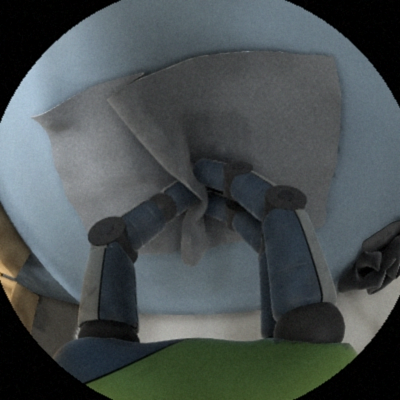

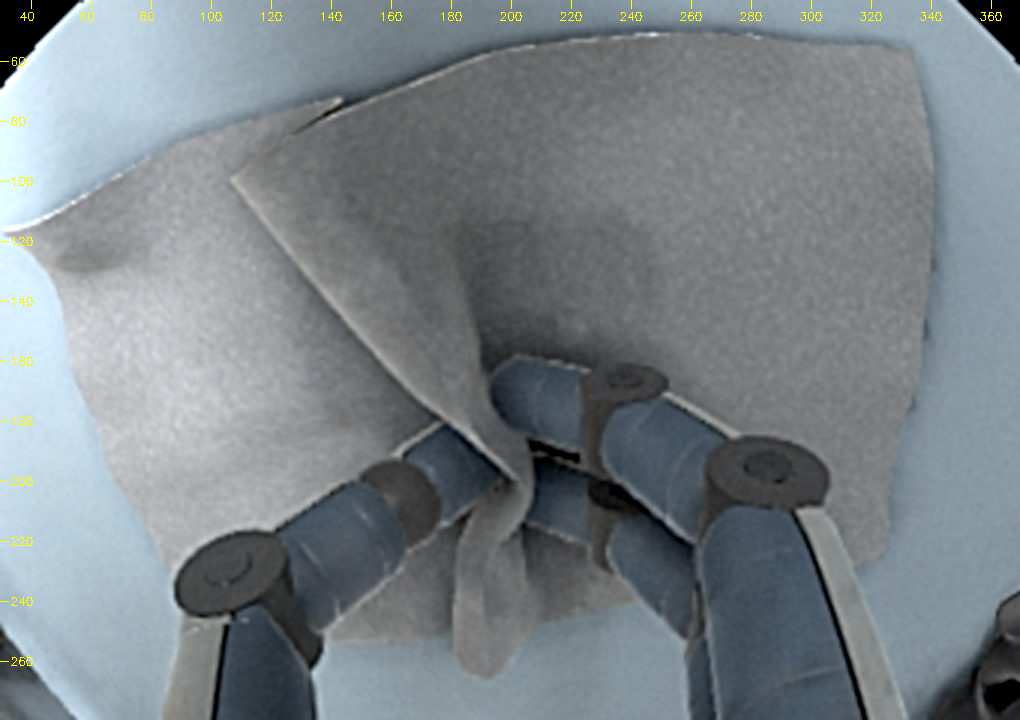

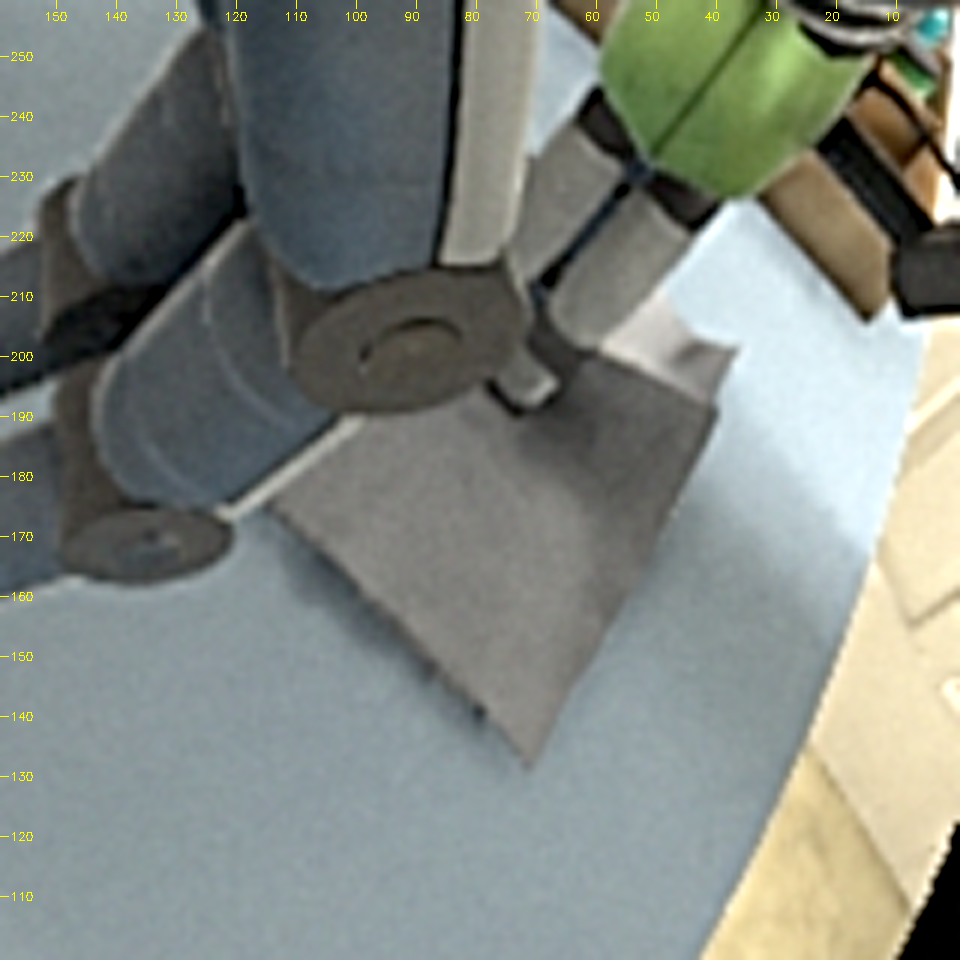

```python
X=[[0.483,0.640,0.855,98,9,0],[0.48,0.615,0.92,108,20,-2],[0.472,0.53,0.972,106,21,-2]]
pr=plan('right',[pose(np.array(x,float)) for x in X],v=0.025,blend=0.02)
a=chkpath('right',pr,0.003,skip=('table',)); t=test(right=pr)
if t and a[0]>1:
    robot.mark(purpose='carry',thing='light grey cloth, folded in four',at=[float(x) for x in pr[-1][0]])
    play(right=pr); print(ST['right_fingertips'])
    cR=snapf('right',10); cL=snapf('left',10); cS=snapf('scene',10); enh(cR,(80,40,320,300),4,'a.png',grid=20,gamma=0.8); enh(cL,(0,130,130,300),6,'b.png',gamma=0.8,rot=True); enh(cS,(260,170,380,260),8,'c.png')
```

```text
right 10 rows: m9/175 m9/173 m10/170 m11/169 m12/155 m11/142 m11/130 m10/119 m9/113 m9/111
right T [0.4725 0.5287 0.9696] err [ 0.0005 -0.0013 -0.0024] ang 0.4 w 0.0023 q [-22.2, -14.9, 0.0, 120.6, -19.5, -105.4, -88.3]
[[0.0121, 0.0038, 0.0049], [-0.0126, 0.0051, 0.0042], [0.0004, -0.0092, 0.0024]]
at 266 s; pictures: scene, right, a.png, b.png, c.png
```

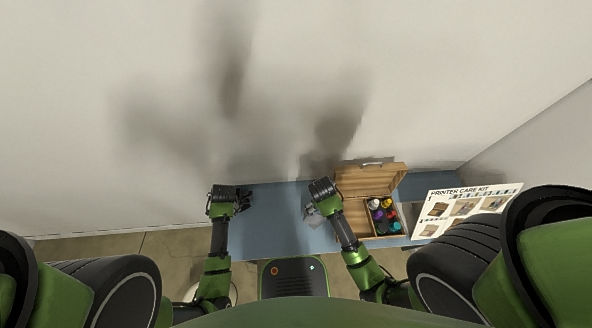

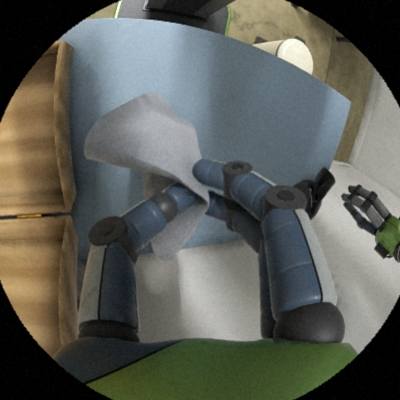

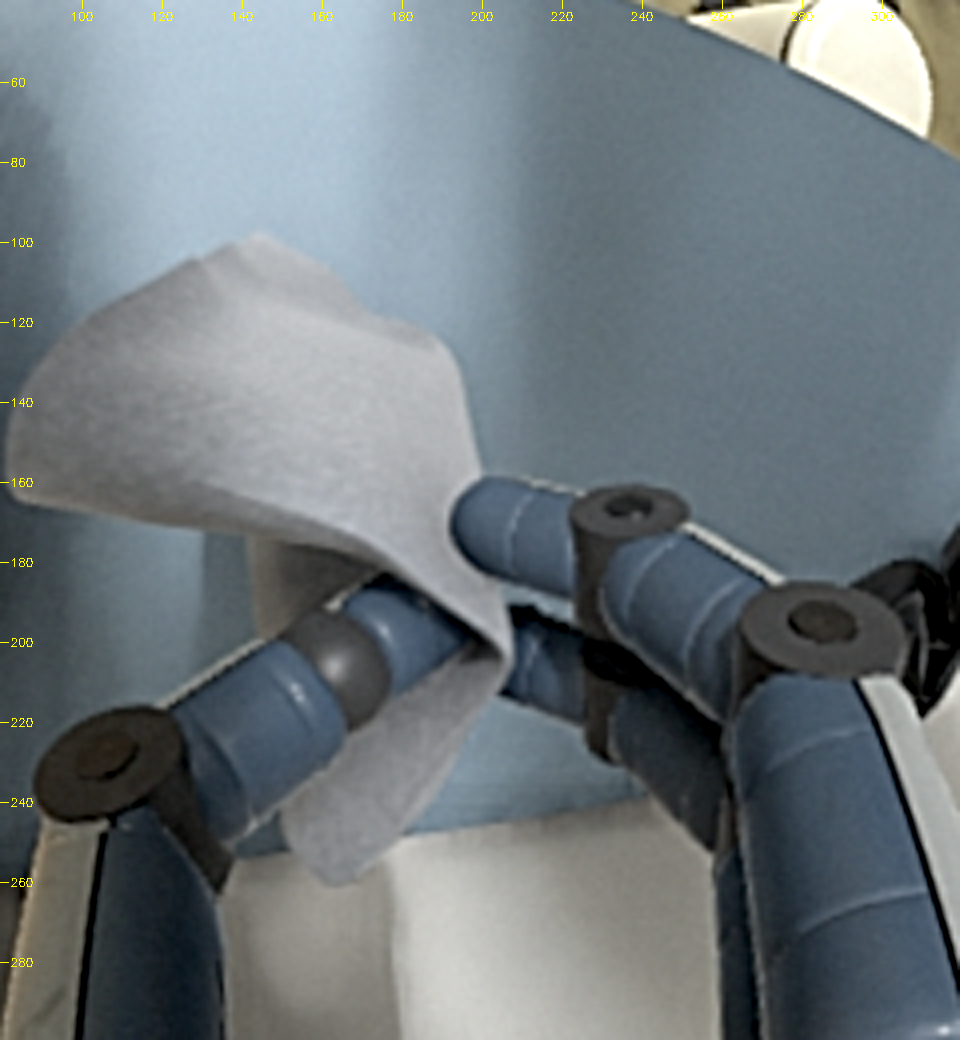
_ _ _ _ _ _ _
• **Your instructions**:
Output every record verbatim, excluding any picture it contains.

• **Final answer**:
```python
X=[[0.483,0.640,0.855,98,9,0],[0.48,0.615,0.92,108,20,-2],[0.472,0.53,0.972,106,21,-2]]
pr=plan('right',[pose(np.array(x,float)) for x in X],v=0.025,blend=0.02)
a=chkpath('right',pr,0.003,skip=('table',)); t=test(right=pr)
if t and a[0]>1:
    robot.mark(purpose='carry',thing='light grey cloth, folded in four',at=[float(x) for x in pr[-1][0]])
    play(right=pr); print(ST['right_fingertips'])
    cR=snapf('right',10); cL=snapf('left',10); cS=snapf('scene',10); enh(cR,(80,40,320,300),4,'a.png',grid=20,gamma=0.8); enh(cL,(0,130,130,300),6,'b.png',gamma=0.8,rot=True); enh(cS,(260,170,380,260),8,'c.png')
```

```text
right 10 rows: m9/175 m9/173 m10/170 m11/169 m12/155 m11/142 m11/130 m10/119 m9/113 m9/111
right T [0.4725 0.5287 0.9696] err [ 0.0005 -0.0013 -0.0024] ang 0.4 w 0.0023 q [-22.2, -14.9, 0.0, 120.6, -19.5, -105.4, -88.3]
[[0.0121, 0.0038, 0.0049], [-0.0126, 0.0051, 0.0042], [0.0004, -0.0092, 0.0024]]
at 266 s; pictures: scene, right, a.png, b.png, c.png
```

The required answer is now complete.